= Nellie Clifden =

Actor and briefly girlfriend of Edward, Prince of Wales

Nellie Clifden was a nineteenth-century actress, believed to be of Irish extraction. She is known for her brief sexual relationship with the 19-year-old Albert Edward, Prince of Wales (Bertie), prior to his marriage to Princess Alexandra of Denmark.

Clifden met the young prince at a party in England and again when he was spending 10 weeks at Curragh Camp in Ireland with the Grenadier Guards in the late summer of 1861; he had previously been a sexual novice. While they were at Cambridge, Charles Carrington arranged for a liaison with Clifden. Guards officers later brought her to Ireland from England for the same purpose, and coded notes in the Prince's appointment book refer to trysts with "NC" on 6, 9, and 11 September 1861. The relationship may have lasted longer.

Information about the events reached the Prince's parents. His father Prince Albert duly visited his son at Cambridge, where they took a long walk in the rain, presumably to discuss the Prince's behaviour. Prince Albert's biographer Jules Stewart, says that Albert had lost faith in his son.

Prince Albert died soon after, and Queen Victoria attributed her husband's death to his worry over his son's conduct, particularly Bertie's "fall" at Curragh Camp; Albert had died of a broken heart, she incorrectly believed.
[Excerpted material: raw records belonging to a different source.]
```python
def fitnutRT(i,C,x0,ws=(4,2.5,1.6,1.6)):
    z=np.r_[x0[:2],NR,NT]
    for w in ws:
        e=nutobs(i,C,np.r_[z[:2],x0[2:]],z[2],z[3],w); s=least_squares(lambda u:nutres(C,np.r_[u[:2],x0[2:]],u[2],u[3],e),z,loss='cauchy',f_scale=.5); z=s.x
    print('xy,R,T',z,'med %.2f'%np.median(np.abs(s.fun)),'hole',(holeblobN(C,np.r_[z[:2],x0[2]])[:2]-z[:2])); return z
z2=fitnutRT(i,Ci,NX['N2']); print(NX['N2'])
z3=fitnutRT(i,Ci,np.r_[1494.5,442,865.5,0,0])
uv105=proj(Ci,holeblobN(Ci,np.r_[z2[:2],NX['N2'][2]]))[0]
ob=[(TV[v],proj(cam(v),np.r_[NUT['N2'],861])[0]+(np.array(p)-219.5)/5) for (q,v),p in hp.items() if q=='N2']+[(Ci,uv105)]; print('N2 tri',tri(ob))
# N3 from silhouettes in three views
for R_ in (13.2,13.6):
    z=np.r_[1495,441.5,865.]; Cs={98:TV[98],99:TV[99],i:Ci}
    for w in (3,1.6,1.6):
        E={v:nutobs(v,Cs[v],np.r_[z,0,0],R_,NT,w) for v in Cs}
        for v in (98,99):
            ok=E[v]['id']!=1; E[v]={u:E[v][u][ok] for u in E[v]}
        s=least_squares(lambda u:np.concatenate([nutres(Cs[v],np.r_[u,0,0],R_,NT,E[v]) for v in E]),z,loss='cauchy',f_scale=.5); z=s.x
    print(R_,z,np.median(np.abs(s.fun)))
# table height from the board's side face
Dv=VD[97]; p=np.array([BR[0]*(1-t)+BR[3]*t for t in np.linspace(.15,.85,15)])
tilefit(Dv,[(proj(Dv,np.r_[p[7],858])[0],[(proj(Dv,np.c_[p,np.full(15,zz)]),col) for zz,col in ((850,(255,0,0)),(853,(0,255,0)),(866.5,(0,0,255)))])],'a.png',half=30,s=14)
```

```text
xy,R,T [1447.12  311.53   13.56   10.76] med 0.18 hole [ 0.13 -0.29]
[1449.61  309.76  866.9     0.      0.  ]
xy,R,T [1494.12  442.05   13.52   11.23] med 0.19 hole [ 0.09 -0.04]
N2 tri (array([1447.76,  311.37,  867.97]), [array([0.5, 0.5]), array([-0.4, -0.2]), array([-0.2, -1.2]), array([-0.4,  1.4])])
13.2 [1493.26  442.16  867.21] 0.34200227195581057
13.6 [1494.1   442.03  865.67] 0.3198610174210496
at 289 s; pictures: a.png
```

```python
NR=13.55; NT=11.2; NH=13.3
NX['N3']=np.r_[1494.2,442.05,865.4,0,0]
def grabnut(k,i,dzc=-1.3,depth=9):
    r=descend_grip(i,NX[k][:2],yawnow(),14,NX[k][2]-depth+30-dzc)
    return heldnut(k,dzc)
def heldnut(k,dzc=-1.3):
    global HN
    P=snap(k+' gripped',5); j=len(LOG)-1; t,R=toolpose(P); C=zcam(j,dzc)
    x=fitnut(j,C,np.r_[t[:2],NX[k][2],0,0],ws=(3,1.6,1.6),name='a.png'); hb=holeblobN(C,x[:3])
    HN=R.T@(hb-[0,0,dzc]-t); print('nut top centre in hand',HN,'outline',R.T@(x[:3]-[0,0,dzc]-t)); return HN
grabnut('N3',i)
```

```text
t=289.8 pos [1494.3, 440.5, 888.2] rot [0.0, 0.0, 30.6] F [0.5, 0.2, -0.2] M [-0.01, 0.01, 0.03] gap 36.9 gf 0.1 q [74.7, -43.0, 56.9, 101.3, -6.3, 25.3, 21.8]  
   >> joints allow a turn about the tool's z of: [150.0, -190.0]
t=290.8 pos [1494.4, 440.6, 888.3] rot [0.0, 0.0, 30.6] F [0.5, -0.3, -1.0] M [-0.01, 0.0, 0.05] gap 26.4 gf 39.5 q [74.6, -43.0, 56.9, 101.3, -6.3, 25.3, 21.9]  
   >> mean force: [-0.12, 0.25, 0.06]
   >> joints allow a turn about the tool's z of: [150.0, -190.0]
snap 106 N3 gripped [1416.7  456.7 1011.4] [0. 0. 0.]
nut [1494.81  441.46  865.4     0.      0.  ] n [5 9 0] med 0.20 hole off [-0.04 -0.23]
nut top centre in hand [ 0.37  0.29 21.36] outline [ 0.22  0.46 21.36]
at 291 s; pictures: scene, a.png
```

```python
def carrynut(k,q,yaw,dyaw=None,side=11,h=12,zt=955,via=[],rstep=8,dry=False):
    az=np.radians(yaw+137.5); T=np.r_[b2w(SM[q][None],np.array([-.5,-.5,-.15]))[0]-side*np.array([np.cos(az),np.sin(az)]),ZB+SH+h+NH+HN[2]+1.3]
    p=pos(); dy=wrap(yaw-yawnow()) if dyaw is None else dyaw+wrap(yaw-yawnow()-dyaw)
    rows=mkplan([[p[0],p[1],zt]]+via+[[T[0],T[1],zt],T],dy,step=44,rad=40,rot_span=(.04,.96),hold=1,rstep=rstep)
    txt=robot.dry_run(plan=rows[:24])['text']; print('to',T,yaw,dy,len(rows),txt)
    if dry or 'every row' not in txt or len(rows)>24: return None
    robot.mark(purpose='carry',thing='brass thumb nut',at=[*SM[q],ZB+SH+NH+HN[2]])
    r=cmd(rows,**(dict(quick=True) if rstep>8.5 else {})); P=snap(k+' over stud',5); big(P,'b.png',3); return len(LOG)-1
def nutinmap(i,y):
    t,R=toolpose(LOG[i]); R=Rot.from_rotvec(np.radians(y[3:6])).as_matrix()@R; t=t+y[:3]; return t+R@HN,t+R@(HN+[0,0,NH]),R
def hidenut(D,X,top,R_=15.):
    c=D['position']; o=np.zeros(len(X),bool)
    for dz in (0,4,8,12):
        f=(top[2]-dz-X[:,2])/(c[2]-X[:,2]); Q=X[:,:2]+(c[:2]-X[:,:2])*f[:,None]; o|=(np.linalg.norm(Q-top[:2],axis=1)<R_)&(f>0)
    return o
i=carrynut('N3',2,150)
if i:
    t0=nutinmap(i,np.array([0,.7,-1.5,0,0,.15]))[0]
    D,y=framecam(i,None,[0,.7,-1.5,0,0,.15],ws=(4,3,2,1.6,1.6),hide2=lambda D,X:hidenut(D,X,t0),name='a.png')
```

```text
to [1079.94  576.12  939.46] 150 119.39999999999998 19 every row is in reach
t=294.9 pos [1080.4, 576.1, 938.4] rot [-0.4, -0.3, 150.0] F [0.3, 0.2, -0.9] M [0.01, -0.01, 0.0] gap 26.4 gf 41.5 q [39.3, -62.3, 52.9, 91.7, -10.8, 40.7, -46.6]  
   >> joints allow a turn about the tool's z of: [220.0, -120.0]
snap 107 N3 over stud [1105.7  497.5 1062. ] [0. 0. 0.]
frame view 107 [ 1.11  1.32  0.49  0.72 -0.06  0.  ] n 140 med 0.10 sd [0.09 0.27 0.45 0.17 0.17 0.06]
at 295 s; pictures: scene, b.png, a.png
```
She was also quoted as saying that Albert had been "killed by that dreadful business." At the time he was thought to have died of typhoid fever,
but more recent research suggests that Albert actually died from complications of Crohn's disease.

The Prince of Wales's affair with Clifden resumed after his return to London, which gave rise to gossip and scandal, but did not last long.

He wrote to Carrington from Constantinople, while on an official tour in spring 1862: "I am sorry to see by your letter that you still keep up an acquaintance with NC [Nelly Clifden], as I had hoped that by this time that that was over". During his foreign tour, the Royal Family planned his marriage to Alexandra of Denmark, which took place in 1863.

Nothing is known of Clifden's later life.